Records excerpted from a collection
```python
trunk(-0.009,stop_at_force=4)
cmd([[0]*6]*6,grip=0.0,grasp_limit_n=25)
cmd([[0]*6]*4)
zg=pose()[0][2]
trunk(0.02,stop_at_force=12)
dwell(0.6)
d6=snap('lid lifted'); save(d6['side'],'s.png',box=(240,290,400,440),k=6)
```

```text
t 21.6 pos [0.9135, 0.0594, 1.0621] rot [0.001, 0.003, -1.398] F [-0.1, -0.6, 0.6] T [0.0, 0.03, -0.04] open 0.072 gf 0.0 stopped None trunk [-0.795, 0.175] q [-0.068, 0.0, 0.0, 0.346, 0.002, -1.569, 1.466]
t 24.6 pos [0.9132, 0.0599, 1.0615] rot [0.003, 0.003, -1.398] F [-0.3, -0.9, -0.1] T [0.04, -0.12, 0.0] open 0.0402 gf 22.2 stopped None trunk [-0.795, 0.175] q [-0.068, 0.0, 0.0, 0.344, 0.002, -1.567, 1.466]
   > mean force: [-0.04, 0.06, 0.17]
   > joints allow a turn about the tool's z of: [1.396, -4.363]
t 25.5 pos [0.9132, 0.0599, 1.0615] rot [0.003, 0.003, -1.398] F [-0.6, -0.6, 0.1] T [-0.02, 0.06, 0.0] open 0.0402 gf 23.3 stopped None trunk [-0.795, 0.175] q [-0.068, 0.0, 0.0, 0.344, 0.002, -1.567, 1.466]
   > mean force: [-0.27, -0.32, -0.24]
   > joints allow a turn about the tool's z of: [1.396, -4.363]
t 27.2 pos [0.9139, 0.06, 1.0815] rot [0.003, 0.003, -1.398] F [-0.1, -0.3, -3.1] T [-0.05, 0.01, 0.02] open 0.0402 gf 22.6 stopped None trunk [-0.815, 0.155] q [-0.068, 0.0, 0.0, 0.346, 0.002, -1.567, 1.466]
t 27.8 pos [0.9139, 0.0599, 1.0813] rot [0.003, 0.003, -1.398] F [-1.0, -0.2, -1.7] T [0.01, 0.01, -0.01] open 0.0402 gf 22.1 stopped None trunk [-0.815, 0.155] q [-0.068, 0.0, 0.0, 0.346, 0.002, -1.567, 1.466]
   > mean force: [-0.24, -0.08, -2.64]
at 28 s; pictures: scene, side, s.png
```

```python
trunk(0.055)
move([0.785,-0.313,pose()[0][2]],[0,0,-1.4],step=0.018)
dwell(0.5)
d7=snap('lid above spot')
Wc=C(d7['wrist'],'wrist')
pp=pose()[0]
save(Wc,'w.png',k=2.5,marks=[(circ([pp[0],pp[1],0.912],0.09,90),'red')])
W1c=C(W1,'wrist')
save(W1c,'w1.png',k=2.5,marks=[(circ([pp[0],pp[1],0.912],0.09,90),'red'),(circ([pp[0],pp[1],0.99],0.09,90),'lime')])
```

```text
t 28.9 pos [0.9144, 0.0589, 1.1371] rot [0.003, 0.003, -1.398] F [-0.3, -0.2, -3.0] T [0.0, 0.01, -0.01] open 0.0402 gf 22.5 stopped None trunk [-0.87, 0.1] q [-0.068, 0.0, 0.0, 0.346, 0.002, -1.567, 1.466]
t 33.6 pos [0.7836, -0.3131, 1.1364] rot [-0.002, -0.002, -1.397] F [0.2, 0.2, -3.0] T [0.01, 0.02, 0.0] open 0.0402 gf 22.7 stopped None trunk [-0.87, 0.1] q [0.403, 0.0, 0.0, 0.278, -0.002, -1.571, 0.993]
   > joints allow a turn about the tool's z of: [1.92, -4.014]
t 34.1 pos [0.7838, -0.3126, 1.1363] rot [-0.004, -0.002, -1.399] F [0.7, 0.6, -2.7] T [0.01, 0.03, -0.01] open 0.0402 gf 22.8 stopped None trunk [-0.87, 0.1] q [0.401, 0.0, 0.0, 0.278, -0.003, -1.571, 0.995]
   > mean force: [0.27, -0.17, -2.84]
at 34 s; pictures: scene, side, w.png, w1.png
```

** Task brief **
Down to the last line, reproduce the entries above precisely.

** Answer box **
```python
trunk(-0.009,stop_at_force=4)
cmd([[0]*6]*6,grip=0.0,grasp_limit_n=25)
cmd([[0]*6]*4)
zg=pose()[0][2]
trunk(0.02,stop_at_force=12)
dwell(0.6)
d6=snap('lid lifted'); save(d6['side'],'s.png',box=(240,290,400,440),k=6)
```

```text
t 21.6 pos [0.9135, 0.0594, 1.0621] rot [0.001, 0.003, -1.398] F [-0.1, -0.6, 0.6] T [0.0, 0.03, -0.04] open 0.072 gf 0.0 stopped None trunk [-0.795, 0.175] q [-0.068, 0.0, 0.0, 0.346, 0.002, -1.569, 1.466]
t 24.6 pos [0.9132, 0.0599, 1.0615] rot [0.003, 0.003, -1.398] F [-0.3, -0.9, -0.1] T [0.04, -0.12, 0.0] open 0.0402 gf 22.2 stopped None trunk [-0.795, 0.175] q [-0.068, 0.0, 0.0, 0.344, 0.002, -1.567, 1.466]
   > mean force: [-0.04, 0.06, 0.17]
   > joints allow a turn about the tool's z of: [1.396, -4.363]
t 25.5 pos [0.9132, 0.0599, 1.0615] rot [0.003, 0.003, -1.398] F [-0.6, -0.6, 0.1] T [-0.02, 0.06, 0.0] open 0.0402 gf 23.3 stopped None trunk [-0.795, 0.175] q [-0.068, 0.0, 0.0, 0.344, 0.002, -1.567, 1.466]
   > mean force: [-0.27, -0.32, -0.24]
   > joints allow a turn about the tool's z of: [1.396, -4.363]
t 27.2 pos [0.9139, 0.06, 1.0815] rot [0.003, 0.003, -1.398] F [-0.1, -0.3, -3.1] T [-0.05, 0.01, 0.02] open 0.0402 gf 22.6 stopped None trunk [-0.815, 0.155] q [-0.068, 0.0, 0.0, 0.346, 0.002, -1.567, 1.466]
t 27.8 pos [0.9139, 0.0599, 1.0813] rot [0.003, 0.003, -1.398] F [-1.0, -0.2, -1.7] T [0.01, 0.01, -0.01] open 0.0402 gf 22.1 stopped None trunk [-0.815, 0.155] q [-0.068, 0.0, 0.0, 0.346, 0.002, -1.567, 1.466]
   > mean force: [-0.24, -0.08, -2.64]
at 28 s; pictures: scene, side, s.png
```

```python
trunk(0.055)
move([0.785,-0.313,pose()[0][2]],[0,0,-1.4],step=0.018)
dwell(0.5)
d7=snap('lid above spot')
Wc=C(d7['wrist'],'wrist')
pp=pose()[0]
save(Wc,'w.png',k=2.5,marks=[(circ([pp[0],pp[1],0.912],0.09,90),'red')])
W1c=C(W1,'wrist')
save(W1c,'w1.png',k=2.5,marks=[(circ([pp[0],pp[1],0.912],0.09,90),'red'),(circ([pp[0],pp[1],0.99],0.09,90),'lime')])
```

```text
t 28.9 pos [0.9144, 0.0589, 1.1371] rot [0.003, 0.003, -1.398] F [-0.3, -0.2, -3.0] T [0.0, 0.01, -0.01] open 0.0402 gf 22.5 stopped None trunk [-0.87, 0.1] q [-0.068, 0.0, 0.0, 0.346, 0.002, -1.567, 1.466]
t 33.6 pos [0.7836, -0.3131, 1.1364] rot [-0.002, -0.002, -1.397] F [0.2, 0.2, -3.0] T [0.01, 0.02, 0.0] open 0.0402 gf 22.7 stopped None trunk [-0.87, 0.1] q [0.403, 0.0, 0.0, 0.278, -0.002, -1.571, 0.993]
   > joints allow a turn about the tool's z of: [1.92, -4.014]
t 34.1 pos [0.7838, -0.3126, 1.1363] rot [-0.004, -0.002, -1.399] F [0.7, 0.6, -2.7] T [0.01, 0.03, -0.01] open 0.0402 gf 22.8 stopped None trunk [-0.87, 0.1] q [0.401, 0.0, 0.0, 0.278, -0.003, -1.571, 0.995]
   > mean force: [0.27, -0.17, -2.84]
at 34 s; pictures: scene, side, w.png, w1.png
```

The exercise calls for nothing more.